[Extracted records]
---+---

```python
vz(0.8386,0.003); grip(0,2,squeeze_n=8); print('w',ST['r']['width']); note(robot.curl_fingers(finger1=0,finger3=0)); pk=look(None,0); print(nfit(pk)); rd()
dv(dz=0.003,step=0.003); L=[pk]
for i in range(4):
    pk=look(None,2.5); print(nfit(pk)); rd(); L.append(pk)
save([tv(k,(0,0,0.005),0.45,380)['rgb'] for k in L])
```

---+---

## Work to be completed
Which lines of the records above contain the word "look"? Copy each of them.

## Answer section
vz(0.8386,0.003); grip(0,2,squeeze_n=8); print('w',ST['r']['width']); note(robot.curl_fingers(finger1=0,finger3=0)); pk=look(None,0); print(nfit(pk)); rd()
    pk=look(None,2.5); print(nfit(pk)); rd(); L.append(pk)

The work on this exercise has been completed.